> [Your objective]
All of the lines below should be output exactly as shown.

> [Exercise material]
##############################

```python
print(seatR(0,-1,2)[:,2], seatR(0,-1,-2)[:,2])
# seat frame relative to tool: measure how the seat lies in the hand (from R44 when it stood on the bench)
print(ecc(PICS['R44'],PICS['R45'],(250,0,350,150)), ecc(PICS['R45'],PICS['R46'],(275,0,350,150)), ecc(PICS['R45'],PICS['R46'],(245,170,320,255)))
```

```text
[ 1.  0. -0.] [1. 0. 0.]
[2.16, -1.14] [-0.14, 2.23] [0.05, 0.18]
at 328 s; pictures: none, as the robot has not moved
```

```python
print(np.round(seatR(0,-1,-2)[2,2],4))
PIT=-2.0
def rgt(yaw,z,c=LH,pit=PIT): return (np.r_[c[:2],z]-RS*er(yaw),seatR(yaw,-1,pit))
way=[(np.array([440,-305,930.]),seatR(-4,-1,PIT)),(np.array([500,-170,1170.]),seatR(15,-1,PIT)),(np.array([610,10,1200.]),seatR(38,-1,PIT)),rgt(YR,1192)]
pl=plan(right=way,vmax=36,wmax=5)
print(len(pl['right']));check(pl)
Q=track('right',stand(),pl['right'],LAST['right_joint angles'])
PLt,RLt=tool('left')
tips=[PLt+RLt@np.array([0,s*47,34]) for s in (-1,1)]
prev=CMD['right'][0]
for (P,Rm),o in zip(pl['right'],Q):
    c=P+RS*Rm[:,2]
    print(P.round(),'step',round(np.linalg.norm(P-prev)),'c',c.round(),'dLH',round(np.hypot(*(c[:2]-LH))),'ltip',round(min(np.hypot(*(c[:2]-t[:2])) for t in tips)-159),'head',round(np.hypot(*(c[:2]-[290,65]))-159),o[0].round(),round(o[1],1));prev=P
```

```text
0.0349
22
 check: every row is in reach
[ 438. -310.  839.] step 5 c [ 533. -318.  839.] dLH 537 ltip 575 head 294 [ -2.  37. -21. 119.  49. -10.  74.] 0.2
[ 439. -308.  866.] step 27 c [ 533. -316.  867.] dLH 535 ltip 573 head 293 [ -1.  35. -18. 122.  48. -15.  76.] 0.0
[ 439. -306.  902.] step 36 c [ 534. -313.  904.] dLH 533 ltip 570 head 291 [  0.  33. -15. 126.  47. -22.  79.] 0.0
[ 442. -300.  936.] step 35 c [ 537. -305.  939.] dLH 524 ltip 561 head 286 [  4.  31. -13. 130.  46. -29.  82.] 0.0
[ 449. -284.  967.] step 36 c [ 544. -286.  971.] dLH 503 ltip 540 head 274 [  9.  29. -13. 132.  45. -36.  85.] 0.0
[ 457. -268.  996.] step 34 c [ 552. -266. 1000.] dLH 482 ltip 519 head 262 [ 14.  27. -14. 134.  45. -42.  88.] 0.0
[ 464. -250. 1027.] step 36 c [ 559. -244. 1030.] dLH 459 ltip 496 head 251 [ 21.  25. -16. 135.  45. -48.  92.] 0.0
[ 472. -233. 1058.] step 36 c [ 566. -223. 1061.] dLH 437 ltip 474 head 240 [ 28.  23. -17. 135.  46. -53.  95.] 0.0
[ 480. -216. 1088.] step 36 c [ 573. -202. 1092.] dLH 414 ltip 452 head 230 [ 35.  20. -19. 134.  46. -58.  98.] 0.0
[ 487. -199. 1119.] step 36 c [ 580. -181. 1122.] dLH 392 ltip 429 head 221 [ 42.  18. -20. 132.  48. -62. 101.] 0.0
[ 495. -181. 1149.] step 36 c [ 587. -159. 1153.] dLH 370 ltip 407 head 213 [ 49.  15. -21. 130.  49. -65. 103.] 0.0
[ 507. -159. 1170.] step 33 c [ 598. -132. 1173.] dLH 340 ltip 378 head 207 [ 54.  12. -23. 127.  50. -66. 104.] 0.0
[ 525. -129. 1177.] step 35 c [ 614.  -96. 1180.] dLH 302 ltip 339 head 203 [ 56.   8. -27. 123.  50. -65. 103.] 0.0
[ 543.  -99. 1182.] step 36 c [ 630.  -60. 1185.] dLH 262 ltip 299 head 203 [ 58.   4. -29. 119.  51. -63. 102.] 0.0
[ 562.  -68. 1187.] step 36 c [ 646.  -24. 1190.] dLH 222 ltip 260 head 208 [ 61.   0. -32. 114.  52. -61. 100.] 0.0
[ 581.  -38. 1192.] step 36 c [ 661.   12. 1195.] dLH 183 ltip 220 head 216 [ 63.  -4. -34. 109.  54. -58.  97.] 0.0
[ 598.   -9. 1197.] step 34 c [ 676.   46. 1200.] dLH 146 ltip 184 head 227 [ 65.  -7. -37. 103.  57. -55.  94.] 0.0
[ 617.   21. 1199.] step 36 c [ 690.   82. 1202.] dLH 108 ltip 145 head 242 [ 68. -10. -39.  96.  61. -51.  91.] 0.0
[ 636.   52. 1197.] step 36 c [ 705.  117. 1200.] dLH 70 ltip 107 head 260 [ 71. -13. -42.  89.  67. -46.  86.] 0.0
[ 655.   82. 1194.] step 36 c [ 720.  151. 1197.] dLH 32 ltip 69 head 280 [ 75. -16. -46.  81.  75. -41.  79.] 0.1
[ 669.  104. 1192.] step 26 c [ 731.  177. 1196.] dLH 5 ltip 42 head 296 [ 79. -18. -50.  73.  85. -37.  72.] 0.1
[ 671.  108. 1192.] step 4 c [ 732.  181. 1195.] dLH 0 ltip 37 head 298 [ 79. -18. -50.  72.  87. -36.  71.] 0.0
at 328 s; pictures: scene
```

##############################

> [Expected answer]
```python
print(seatR(0,-1,2)[:,2], seatR(0,-1,-2)[:,2])
# seat frame relative to tool: measure how the seat lies in the hand (from R44 when it stood on the bench)
print(ecc(PICS['R44'],PICS['R45'],(250,0,350,150)), ecc(PICS['R45'],PICS['R46'],(275,0,350,150)), ecc(PICS['R45'],PICS['R46'],(245,170,320,255)))
```

```text
[ 1.  0. -0.] [1. 0. 0.]
[2.16, -1.14] [-0.14, 2.23] [0.05, 0.18]
at 328 s; pictures: none, as the robot has not moved
```

```python
print(np.round(seatR(0,-1,-2)[2,2],4))
PIT=-2.0
def rgt(yaw,z,c=LH,pit=PIT): return (np.r_[c[:2],z]-RS*er(yaw),seatR(yaw,-1,pit))
way=[(np.array([440,-305,930.]),seatR(-4,-1,PIT)),(np.array([500,-170,1170.]),seatR(15,-1,PIT)),(np.array([610,10,1200.]),seatR(38,-1,PIT)),rgt(YR,1192)]
pl=plan(right=way,vmax=36,wmax=5)
print(len(pl['right']));check(pl)
Q=track('right',stand(),pl['right'],LAST['right_joint angles'])
PLt,RLt=tool('left')
tips=[PLt+RLt@np.array([0,s*47,34]) for s in (-1,1)]
prev=CMD['right'][0]
for (P,Rm),o in zip(pl['right'],Q):
    c=P+RS*Rm[:,2]
    print(P.round(),'step',round(np.linalg.norm(P-prev)),'c',c.round(),'dLH',round(np.hypot(*(c[:2]-LH))),'ltip',round(min(np.hypot(*(c[:2]-t[:2])) for t in tips)-159),'head',round(np.hypot(*(c[:2]-[290,65]))-159),o[0].round(),round(o[1],1));prev=P
```

```text
0.0349
22
 check: every row is in reach
[ 438. -310.  839.] step 5 c [ 533. -318.  839.] dLH 537 ltip 575 head 294 [ -2.  37. -21. 119.  49. -10.  74.] 0.2
[ 439. -308.  866.] step 27 c [ 533. -316.  867.] dLH 535 ltip 573 head 293 [ -1.  35. -18. 122.  48. -15.  76.] 0.0
[ 439. -306.  902.] step 36 c [ 534. -313.  904.] dLH 533 ltip 570 head 291 [  0.  33. -15. 126.  47. -22.  79.] 0.0
[ 442. -300.  936.] step 35 c [ 537. -305.  939.] dLH 524 ltip 561 head 286 [  4.  31. -13. 130.  46. -29.  82.] 0.0
[ 449. -284.  967.] step 36 c [ 544. -286.  971.] dLH 503 ltip 540 head 274 [  9.  29. -13. 132.  45. -36.  85.] 0.0
[ 457. -268.  996.] step 34 c [ 552. -266. 1000.] dLH 482 ltip 519 head 262 [ 14.  27. -14. 134.  45. -42.  88.] 0.0
[ 464. -250. 1027.] step 36 c [ 559. -244. 1030.] dLH 459 ltip 496 head 251 [ 21.  25. -16. 135.  45. -48.  92.] 0.0
[ 472. -233. 1058.] step 36 c [ 566. -223. 1061.] dLH 437 ltip 474 head 240 [ 28.  23. -17. 135.  46. -53.  95.] 0.0
[ 480. -216. 1088.] step 36 c [ 573. -202. 1092.] dLH 414 ltip 452 head 230 [ 35.  20. -19. 134.  46. -58.  98.] 0.0
[ 487. -199. 1119.] step 36 c [ 580. -181. 1122.] dLH 392 ltip 429 head 221 [ 42.  18. -20. 132.  48. -62. 101.] 0.0
[ 495. -181. 1149.] step 36 c [ 587. -159. 1153.] dLH 370 ltip 407 head 213 [ 49.  15. -21. 130.  49. -65. 103.] 0.0
[ 507. -159. 1170.] step 33 c [ 598. -132. 1173.] dLH 340 ltip 378 head 207 [ 54.  12. -23. 127.  50. -66. 104.] 0.0
[ 525. -129. 1177.] step 35 c [ 614.  -96. 1180.] dLH 302 ltip 339 head 203 [ 56.   8. -27. 123.  50. -65. 103.] 0.0
[ 543.  -99. 1182.] step 36 c [ 630.  -60. 1185.] dLH 262 ltip 299 head 203 [ 58.   4. -29. 119.  51. -63. 102.] 0.0
[ 562.  -68. 1187.] step 36 c [ 646.  -24. 1190.] dLH 222 ltip 260 head 208 [ 61.   0. -32. 114.  52. -61. 100.] 0.0
[ 581.  -38. 1192.] step 36 c [ 661.   12. 1195.] dLH 183 ltip 220 head 216 [ 63.  -4. -34. 109.  54. -58.  97.] 0.0
[ 598.   -9. 1197.] step 34 c [ 676.   46. 1200.] dLH 146 ltip 184 head 227 [ 65.  -7. -37. 103.  57. -55.  94.] 0.0
[ 617.   21. 1199.] step 36 c [ 690.   82. 1202.] dLH 108 ltip 145 head 242 [ 68. -10. -39.  96.  61. -51.  91.] 0.0
[ 636.   52. 1197.] step 36 c [ 705.  117. 1200.] dLH 70 ltip 107 head 260 [ 71. -13. -42.  89.  67. -46.  86.] 0.0
[ 655.   82. 1194.] step 36 c [ 720.  151. 1197.] dLH 32 ltip 69 head 280 [ 75. -16. -46.  81.  75. -41.  79.] 0.1
[ 669.  104. 1192.] step 26 c [ 731.  177. 1196.] dLH 5 ltip 42 head 296 [ 79. -18. -50.  73.  85. -37.  72.] 0.1
[ 671.  108. 1192.] step 4 c [ 732.  181. 1195.] dLH 0 ltip 37 head 298 [ 79. -18. -50.  72.  87. -36.  71.] 0.0
at 328 s; pictures: scene
```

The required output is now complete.